NEXT GENERATION, PLEASE!
(reflection after participating in the Next Generation, Please! event at BOZAR -Brussels, on 24 March 2022)
I participated in the event “Next Generation,Please!”, organised by the Centre for Fine Arts / BOZAR in Brussels, in which I was acting as “the climatologist”. I was supposed to listen and give comments to proposals made by high school students for a festival that would mix climate science and art to express their awareness about climate change, but not only: issues like gender, inequality, activism, revolt in general also came up. It was exactly one month after the invasion of Putin into Ukraine.
Since a while, during similar events, I have been asking students why they were raising awareness about climate change. I asked them to be explicit and tell why they were doing what they were doing, which is not always an easy thing to do, but a prerequisite for being credible. I explained that for my generation, when we were in high school, there was no climate change problem yet. The first warnings had just appeared in the scientific literature, and more scientists, including myself, decided to dedicate a scientific career in studying this issue. It would take a few decades more before climate change was taking up by mainstream media and eventually by decision makers in industry and politics. So our generation had to realise that climate change was indeed a problem: realise in the very sense of making the issue a reality. For us scientists, who eventually understood how emissions of greenhouse gases were changing climate in a dangerous direction, it was only logical to conclude that something needed to be done about it. When I asked the students in Brussels why they thought climate change is important, they were startled: of course it is important, how can you doubt about this, we must act, change, it is our future, … . The students participating in the event were only a small sample of the Belgian youth, and possibly, since they were participating, they had a larger than average interest in the issue. But anyway, I came again to realise that these youngsters had heard about climate change all of their young lives; that the issue had been fed to them together with the mother milk, so to speak, and certainly school education had explained the issue rather well. If Greta Thunberg, 4 years ago already, had been able to create an avalanche in awareness among the youth, it is also because that youth was somehow prepared, consciously or unconsciously. That was my conclusion: we climatologists can now retire, or, if we are not ready for that, change jobs.
And that is what I decided to do after the event in Brussels, where I was invited as “the climatologist” but also as the representative of the previous generation. During the discussions the students openly said that they would no longer live the way their parents had lived.
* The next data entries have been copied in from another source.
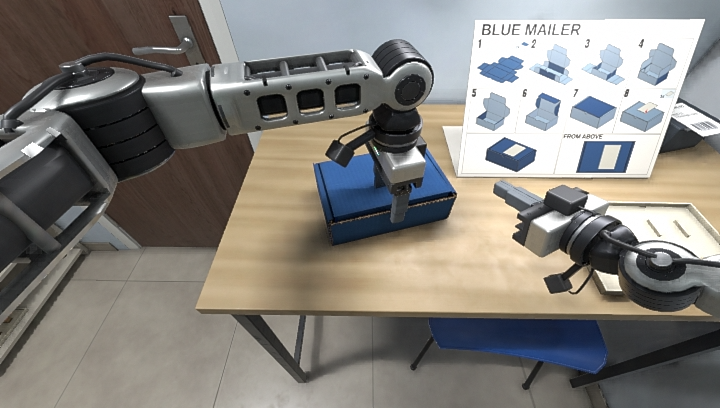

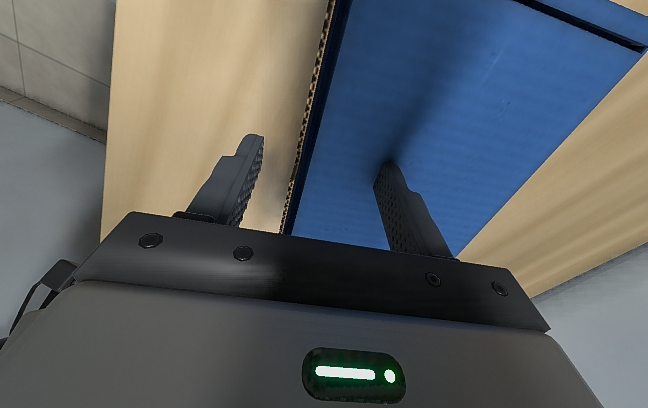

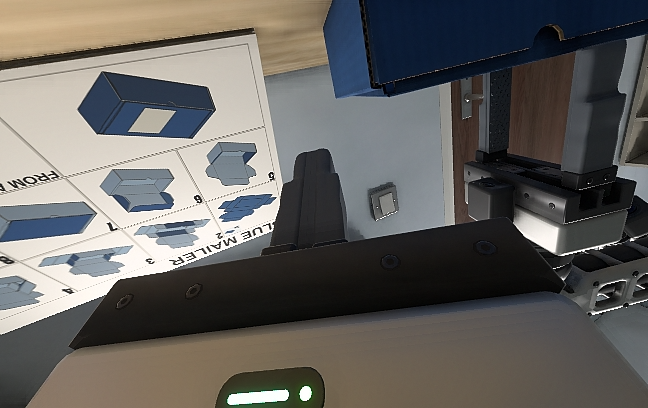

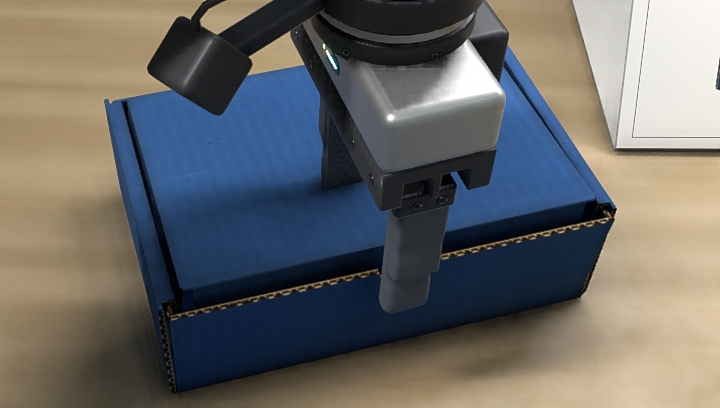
I was sitting there and did not even smile. They were right: our generation could as well be scrapped, next generation please! But rather than being scrapped by these youngsters, I prefer to scrap myself as “the climatologist”. The climatologists, those who have understood how the climate system works and how we are changing it, had indeed done their job, and done it well. Solving the problem is now a task for many different sorts of people. I will not retire, only change job and continue as an “extended climatologist” as I called myself once, or, which is actually the case, as the director of the Museum of Anthropocene Technology, which allows me to deal with the issues of our times through objects rather than words.